“Shucks!” scoffed the miller. “I ain’t dead yit. But what made that gun——”

He stooped and picked it up. First he looked at the twisted hammer, then he turned it around and looked into the muzzle.

“For the good land o’ liberty!” he yelled. “What’s the meanin’ of this? Who—who’s gone and stuck up this here gun bar’l this a-way? I vum! It’s ce-ment—sure’s I’m a foot high.”

“What did you want to tetch that gun for, Jabez Potter?” demanded Aunt Alvirah, easing herself into a low rocker. “Oh, my back! and oh, my bones! I allus warned you ‘twould do some harm some day. That’s why I plugged it up.”

“You—you plugged it up?” gasped the miller. “Wha—what for I want to know?”

“So, if ’twas loaded, no bullet would get out and hurt anybody,” declared the little old woman promptly. “Now, you kin get mad and use bad language, Jabez Potter, if you’ve a mind to. But I’d ruther go back to the poorhouse to live than stay under this ruff with that gun all ready to shoot with.”
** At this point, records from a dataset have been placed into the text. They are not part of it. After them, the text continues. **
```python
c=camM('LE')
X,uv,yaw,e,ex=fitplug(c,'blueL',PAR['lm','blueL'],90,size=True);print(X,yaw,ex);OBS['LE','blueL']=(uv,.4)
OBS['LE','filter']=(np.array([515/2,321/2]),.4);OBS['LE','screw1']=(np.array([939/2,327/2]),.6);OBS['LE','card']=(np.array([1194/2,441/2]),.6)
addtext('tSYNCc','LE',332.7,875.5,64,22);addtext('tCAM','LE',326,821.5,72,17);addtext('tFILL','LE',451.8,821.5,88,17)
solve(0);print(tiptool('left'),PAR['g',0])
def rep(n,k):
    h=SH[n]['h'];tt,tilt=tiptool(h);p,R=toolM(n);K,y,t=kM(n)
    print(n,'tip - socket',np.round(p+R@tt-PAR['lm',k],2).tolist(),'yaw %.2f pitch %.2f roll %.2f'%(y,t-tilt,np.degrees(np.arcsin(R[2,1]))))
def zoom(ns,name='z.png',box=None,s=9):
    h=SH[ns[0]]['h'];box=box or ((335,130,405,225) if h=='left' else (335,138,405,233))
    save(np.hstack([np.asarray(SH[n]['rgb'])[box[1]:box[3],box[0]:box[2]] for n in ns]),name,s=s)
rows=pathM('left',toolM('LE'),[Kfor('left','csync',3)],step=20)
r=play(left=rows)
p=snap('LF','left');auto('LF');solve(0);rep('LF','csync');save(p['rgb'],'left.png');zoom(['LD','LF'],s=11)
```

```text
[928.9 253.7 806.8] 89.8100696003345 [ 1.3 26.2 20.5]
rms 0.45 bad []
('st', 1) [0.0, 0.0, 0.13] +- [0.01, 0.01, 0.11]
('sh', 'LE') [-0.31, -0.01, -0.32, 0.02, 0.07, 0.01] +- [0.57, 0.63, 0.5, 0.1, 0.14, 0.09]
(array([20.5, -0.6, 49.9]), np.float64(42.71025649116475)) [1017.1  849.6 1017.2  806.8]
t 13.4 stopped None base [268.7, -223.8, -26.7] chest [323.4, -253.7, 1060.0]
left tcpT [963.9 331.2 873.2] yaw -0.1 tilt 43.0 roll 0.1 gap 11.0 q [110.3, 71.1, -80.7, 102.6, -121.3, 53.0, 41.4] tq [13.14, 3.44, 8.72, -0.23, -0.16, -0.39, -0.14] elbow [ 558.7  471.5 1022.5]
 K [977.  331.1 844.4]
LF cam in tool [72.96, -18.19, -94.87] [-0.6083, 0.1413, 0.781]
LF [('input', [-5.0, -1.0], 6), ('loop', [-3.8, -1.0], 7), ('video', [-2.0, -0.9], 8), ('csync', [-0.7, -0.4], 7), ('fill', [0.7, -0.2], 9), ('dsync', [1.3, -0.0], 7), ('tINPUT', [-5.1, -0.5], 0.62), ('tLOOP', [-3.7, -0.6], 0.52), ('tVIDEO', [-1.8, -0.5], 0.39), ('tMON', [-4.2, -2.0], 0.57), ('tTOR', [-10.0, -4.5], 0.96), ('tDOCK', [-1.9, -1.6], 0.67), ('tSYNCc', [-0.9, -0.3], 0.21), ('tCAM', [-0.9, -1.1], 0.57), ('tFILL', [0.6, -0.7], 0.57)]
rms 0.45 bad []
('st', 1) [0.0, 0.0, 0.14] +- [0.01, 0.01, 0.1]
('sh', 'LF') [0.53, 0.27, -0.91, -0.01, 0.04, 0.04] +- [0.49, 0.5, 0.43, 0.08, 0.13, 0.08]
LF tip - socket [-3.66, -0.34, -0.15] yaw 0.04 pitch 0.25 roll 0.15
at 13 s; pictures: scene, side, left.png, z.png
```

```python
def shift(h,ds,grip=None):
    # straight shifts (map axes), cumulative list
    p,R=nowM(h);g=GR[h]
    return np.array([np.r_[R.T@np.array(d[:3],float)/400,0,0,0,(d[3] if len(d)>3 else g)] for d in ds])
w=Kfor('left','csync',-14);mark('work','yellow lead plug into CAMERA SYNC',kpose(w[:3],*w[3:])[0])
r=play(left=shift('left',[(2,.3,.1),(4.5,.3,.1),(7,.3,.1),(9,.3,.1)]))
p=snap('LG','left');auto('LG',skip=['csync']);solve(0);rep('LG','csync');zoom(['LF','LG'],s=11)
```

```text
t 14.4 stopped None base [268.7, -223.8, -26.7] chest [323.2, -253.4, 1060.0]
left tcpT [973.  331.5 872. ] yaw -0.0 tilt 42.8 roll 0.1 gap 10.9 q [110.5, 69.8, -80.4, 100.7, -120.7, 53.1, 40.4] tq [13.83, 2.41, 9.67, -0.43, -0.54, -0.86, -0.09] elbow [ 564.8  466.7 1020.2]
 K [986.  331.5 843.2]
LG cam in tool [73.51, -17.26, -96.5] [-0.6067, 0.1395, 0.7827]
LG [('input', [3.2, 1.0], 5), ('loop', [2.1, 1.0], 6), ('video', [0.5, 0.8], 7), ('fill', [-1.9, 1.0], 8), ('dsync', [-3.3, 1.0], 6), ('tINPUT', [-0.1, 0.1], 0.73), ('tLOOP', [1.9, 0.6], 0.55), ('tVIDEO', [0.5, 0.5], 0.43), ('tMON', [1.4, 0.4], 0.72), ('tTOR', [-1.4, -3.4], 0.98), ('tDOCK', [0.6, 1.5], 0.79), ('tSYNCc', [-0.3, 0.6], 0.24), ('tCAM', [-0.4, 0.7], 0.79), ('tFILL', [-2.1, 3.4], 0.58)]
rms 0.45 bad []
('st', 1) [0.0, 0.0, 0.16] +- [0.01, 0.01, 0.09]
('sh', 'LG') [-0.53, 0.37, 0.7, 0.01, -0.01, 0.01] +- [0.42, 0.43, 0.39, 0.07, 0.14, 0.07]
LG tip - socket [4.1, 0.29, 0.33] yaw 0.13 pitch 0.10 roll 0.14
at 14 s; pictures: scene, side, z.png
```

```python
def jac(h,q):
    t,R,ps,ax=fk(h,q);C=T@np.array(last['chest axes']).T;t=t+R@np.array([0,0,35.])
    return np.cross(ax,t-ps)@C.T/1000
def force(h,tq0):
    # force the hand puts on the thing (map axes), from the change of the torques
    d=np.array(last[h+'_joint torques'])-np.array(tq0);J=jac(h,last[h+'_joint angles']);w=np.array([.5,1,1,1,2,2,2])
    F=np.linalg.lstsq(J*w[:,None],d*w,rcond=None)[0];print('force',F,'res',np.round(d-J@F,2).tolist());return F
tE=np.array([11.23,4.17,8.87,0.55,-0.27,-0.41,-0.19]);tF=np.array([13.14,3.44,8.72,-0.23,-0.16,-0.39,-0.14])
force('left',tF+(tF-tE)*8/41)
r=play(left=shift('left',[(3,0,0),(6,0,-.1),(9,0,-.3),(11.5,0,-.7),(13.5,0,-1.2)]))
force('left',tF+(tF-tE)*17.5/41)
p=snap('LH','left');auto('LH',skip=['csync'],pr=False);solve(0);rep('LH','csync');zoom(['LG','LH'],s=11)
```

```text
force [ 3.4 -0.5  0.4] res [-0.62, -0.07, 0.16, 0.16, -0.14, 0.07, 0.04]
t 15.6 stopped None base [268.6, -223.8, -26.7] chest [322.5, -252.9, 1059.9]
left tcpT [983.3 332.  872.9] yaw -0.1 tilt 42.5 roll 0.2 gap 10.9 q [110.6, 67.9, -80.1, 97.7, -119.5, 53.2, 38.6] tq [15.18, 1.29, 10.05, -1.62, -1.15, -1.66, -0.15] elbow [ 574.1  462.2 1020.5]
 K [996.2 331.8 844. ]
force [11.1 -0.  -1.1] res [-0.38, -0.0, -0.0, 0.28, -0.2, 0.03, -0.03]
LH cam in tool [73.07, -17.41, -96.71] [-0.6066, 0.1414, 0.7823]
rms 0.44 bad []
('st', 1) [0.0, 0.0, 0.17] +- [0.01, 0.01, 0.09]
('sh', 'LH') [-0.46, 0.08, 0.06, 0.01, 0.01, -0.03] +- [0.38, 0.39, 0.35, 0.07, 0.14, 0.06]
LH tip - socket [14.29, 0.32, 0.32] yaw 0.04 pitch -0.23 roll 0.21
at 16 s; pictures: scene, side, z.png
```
The miller was so thunderstruck for a moment that he could not reply. Ruth feared he might fly into a temper, for he was not a patient man. But, oddly enough, he never raged at the little old housekeeper.

“I vum!” he said at last. “Don’t that beat all? An’ ain’t it like a woman? Stickin’ up the muzzle of the gun so’s it couldn’t shoot—but would explode. Shucks!” He suddenly flung up both hands. “Can you beat ’em? You can’t!

Now that it was all over, and the accident had not caused any fatality, the two girls felt like laughing—a hysterical feeling perhaps. They got Aunt Alvirah into the larger kitchen and left Uncle Jabez to nail up the box that he was going to ship for Ruth to Red Cross headquarters.

The girl of the Red Mill had been gathering the knitted wear and comfort kits from the neighbors around to send on to the Red Cross headquarters, and, in the immediate vicinity of the Red Mill, she knew that the women and girls were doing a better work for the cause than in Cheslow itself.